Antarctic Bottom Water (AABW) is an important part of the climate system as it supplies the lower limb of the global overturning circulation. AABW is formed from dense waters on the Antarctic shelf which mix with surrounding waters while overflowing into the abyssal ocean. In recent decades, AABW has warmed, freshened, and declined in volume and AABW formation is also projected to decline in the future. The production and propagation of AABW and how these change are difficult to observe and numerical models still remain an important tool to investigate open questions.


For the first project, I used the ocean-sea ice model ACCESS-OM2-01 to investigate the interannual variability of AABW formation. The simulated formation and export of AABW exhibits strong interannual variability which is not correlated between the different formation regions. The main factor controlling years of high AABW formation are weaker upstream easterly winds, which reduce sea ice import into the AABW formation region, leaving increased areas of open water primed for air-sea buoyancy loss and convective overturning. This study highlights the variability of simulated AABW formation in all four formation regions, with potential implications for interpreting trends in observational data using only limited duration and coverage.

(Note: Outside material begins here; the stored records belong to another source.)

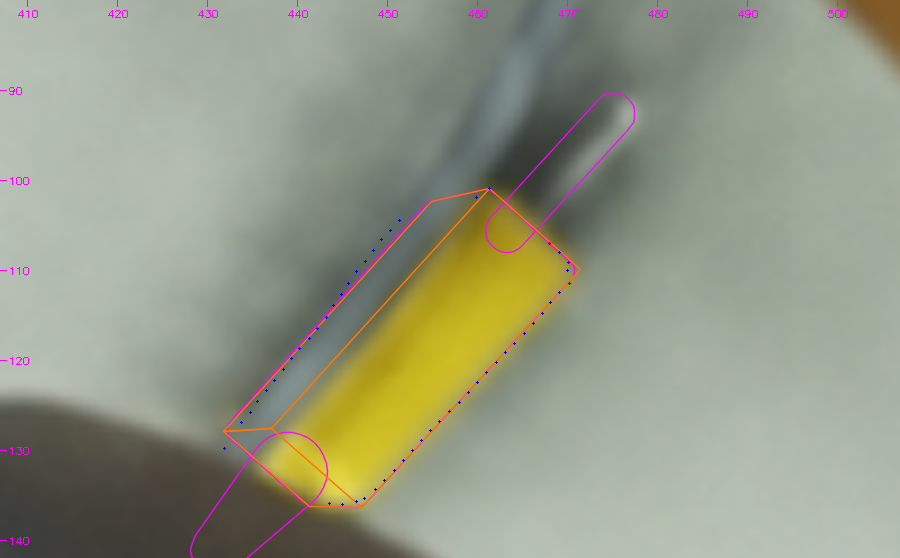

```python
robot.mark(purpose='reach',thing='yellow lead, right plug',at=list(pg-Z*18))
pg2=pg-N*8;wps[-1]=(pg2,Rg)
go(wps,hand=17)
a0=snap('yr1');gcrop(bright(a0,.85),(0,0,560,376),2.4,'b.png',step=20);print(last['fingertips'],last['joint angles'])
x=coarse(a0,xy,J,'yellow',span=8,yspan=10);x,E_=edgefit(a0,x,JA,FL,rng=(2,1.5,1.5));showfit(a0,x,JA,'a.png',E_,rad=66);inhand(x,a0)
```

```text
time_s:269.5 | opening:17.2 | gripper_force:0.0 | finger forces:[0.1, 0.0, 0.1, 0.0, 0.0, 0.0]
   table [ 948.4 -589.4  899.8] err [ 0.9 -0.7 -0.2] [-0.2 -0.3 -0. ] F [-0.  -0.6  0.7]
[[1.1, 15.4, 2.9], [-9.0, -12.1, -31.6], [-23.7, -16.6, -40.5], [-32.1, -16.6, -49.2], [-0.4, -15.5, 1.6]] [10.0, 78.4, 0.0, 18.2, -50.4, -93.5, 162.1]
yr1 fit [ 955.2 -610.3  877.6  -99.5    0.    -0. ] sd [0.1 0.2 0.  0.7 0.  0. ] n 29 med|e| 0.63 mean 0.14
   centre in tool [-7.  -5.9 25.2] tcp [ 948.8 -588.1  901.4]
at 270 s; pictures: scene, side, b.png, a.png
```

Modelling the formation and downslope flow of AABW represents an ongoing challenge for ocean and climate models due to the high horizontal resolution required. In my second project, we assessed the formation and export of AABW to the abyss and its sensitivity to horizontal model resolution in a circumpolar ocean-sea ice model available at horizontal resolutions of 1/10°, 1/20° and 1/40°. The AABW transport across the 1000 m isobath of the Antarctic continental slope increases by 27% with 1/20° resolution compared to 1/10°, but there is no further transport increase at 1/40° resolution. The higher AABW export at 1/20° compared to 1/10° resolution is due to formation of denser waters on the continental shelf and less diapycnal mixing during the downslope flow. This has effects downstream in the abyss of the Australian Antarctic Basin which is better ventilated in the 1/20° case.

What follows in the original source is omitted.